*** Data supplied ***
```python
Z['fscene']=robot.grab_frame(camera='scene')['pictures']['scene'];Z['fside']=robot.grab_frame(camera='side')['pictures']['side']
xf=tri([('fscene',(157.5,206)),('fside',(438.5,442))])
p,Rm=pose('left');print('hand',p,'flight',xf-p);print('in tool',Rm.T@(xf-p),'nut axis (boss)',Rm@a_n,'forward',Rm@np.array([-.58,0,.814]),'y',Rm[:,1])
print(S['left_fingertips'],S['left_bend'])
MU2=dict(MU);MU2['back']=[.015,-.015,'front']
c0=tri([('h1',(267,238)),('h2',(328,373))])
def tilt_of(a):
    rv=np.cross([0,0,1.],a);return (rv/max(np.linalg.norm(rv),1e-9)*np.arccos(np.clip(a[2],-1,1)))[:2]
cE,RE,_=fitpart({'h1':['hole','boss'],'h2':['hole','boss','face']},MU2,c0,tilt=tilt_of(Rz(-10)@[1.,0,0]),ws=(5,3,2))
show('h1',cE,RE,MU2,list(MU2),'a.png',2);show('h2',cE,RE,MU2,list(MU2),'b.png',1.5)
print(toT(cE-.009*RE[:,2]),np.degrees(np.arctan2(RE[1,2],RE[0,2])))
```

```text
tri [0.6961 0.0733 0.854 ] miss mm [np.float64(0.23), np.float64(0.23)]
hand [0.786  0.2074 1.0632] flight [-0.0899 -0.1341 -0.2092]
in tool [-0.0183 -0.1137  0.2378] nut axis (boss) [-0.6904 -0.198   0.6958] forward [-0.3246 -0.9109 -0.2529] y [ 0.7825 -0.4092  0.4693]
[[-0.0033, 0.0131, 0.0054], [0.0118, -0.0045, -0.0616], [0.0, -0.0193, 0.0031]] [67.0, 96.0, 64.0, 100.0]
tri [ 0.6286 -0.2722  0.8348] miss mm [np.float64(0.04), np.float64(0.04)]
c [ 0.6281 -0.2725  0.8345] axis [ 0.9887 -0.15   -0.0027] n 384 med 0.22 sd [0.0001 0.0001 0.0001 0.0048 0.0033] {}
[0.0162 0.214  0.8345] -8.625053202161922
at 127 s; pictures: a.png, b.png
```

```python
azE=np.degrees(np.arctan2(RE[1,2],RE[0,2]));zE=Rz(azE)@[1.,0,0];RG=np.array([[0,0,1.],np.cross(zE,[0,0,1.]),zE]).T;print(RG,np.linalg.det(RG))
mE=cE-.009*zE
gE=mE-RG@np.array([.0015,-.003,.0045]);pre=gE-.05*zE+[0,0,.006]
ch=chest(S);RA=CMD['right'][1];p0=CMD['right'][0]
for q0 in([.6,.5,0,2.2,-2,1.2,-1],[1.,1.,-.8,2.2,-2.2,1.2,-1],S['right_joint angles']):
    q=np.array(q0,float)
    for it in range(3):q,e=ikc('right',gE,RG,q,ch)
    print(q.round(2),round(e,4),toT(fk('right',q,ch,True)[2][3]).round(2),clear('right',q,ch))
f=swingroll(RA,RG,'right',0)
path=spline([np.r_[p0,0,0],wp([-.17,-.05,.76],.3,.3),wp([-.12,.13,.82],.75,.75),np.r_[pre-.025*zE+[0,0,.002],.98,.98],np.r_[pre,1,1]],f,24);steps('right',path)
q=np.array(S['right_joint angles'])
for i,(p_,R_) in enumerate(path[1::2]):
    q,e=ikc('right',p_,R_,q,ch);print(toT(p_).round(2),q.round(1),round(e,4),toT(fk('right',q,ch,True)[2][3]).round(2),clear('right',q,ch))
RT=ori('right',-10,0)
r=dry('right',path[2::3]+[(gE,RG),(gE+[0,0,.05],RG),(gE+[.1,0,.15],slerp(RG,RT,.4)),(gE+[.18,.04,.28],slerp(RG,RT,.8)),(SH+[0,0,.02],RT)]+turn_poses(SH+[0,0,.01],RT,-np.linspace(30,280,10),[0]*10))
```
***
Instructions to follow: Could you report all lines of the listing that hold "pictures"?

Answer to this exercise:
Z['fscene']=robot.grab_frame(camera='scene')['pictures']['scene'];Z['fside']=robot.grab_frame(camera='side')['pictures']['side']
at 127 s; pictures: a.png, b.png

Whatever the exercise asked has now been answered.